Global Health Press
Single HPV vaccine dose may protect adequately

Single HPV vaccine dose may protect adequately

Women who receive only one dose of a human papillomavirus (HPV) vaccine have readily detectable antibody levels that remain stable for four years, suggesting that one dose of the vaccine may be adequate to confer protection.

Receiving one dose of HPV vaccine induced geometric mean titers (GMTs) to HPV serotypes 18 and 16 that were five times and nine times higher, respectively, than those seen in non-immunized seropositive women, Mahboobeh Safaeian, PhD, from the National Cancer Institute in Bethesda, Md., and colleagues reported in Cancer Prevention Research.

Receiving two doses in the three dose HPV vaccine schedule induced even greater GMTs — 14 to 24 times higher than GMTs in nonimmunized women, they added.

“Our study is the first to show that even a single HPV 16/18 vaccine dose induces an antibody response that was readily detected in all vaccinated young women at the end of the 4-year follow-up, although the titers were lower than after two or three doses and the number of one- and two-dose recipients was limited,” Safaeian and colleagues wrote.

The findings have important implications because many patients fail to complete the full three-dose HPV vaccine series, as well as for developing nations with limited resources.

To better understand the relationship between HPV vaccine doses and vaccine efficacy, Safaeian and colleagues examined the magnitude and durability of antibodies to a bivalent HPV16/18 L1 virus-like particle vaccine (Cervarix, GlaxoSmithKline) in four groups: 78 women who received one dose, 140 women who received two doses one month apart, 52 women who received two doses six months apart and 120 women who received all three scheduled doses.

Antibody titers were also measured in 113 unvaccinated women who were HPV 16- or HPV 18-seropositive before vaccination.

All patients were participants in the Costa Rica Vaccine Trial, which involved 7,466 women randomly assigned to receive HPV vaccine or hepatitis A vaccine.
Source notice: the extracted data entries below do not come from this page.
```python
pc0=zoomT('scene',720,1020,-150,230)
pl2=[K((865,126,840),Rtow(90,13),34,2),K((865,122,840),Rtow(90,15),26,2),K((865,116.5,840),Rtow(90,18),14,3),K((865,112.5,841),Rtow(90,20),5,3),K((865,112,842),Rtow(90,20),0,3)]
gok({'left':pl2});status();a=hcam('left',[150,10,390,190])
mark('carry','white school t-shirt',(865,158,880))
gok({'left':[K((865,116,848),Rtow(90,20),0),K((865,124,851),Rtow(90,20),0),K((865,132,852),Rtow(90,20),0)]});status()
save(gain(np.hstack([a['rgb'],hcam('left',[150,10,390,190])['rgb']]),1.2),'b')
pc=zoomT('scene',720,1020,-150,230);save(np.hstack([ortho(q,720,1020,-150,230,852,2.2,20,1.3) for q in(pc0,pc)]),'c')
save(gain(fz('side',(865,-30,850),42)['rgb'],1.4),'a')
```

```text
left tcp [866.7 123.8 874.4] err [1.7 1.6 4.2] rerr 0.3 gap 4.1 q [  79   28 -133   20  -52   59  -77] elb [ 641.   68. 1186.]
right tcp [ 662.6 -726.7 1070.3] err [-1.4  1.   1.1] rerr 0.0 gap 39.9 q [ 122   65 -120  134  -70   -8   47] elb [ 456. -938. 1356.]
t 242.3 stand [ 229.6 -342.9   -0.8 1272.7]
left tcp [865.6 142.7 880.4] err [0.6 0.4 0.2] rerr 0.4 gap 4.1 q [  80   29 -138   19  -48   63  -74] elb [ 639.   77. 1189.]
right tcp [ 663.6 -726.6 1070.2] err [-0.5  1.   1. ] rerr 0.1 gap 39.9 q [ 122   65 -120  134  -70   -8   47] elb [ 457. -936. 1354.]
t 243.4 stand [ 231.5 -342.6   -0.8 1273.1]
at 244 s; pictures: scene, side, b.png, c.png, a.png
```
The researchers determined HPV seropositivity by analyzing serum samples with enzyme-linked immunosorbent assay (ELISA), and quantified HPV DNA using polymerase chain reaction (PCR).

At one month, nearly all vaccinated patients were seropositive to the first dose of vaccines, with similar GMTs observed in all vaccine groups.
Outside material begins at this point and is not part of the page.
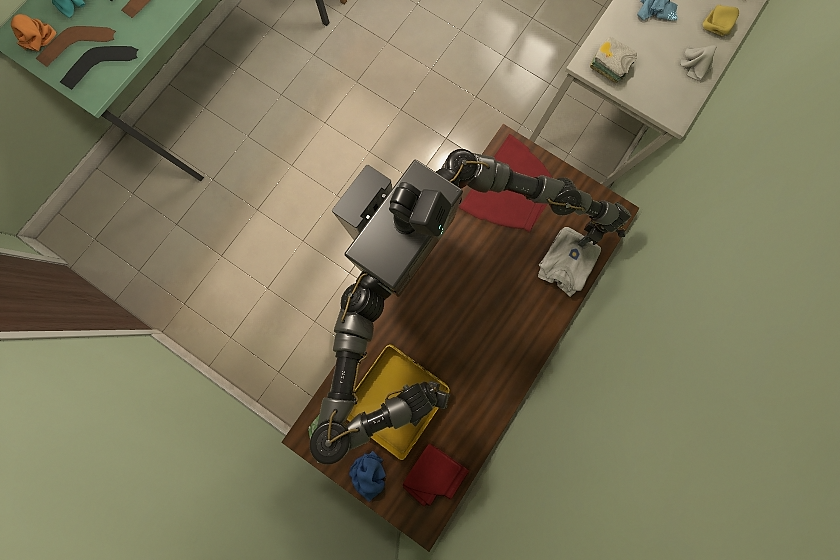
After four years of follow-up, all women in all four vaccinated groups remained seropositive for HPV16/18. The ratios of HPV 16 and HPV 18 GMTs for the one-dose group versus the three-dose group were 0.18 (95% CI 0.14-0.24) and 0.21 (95% CI 0.16-0.28).

Compared with the natural infection group, HPV16/18 titers were at least 14 to 24 times higher for the two-dose groups and five to nine times higher for the one-dose group. GMTs were similar among women who received two doses six months apart and who received three doses.

“The high efficacy after single dose suggests that long-term protection may not require the 5-fold higher titers induced by three doses of the vaccine. Fewer doses would be less expensive and logistically easier to deliver, therefore increasing vaccine accessibility worldwide,” the researchers wrote.

They acknowledged that alternate HPV vaccine schedules could limit additional protection against related HPV types due to cross-neutralizing antibodies observed with the standard three-dose vaccine schedule, but noted this may be less important as second generation HPV vaccines that target more oncogenic HPV types are developed.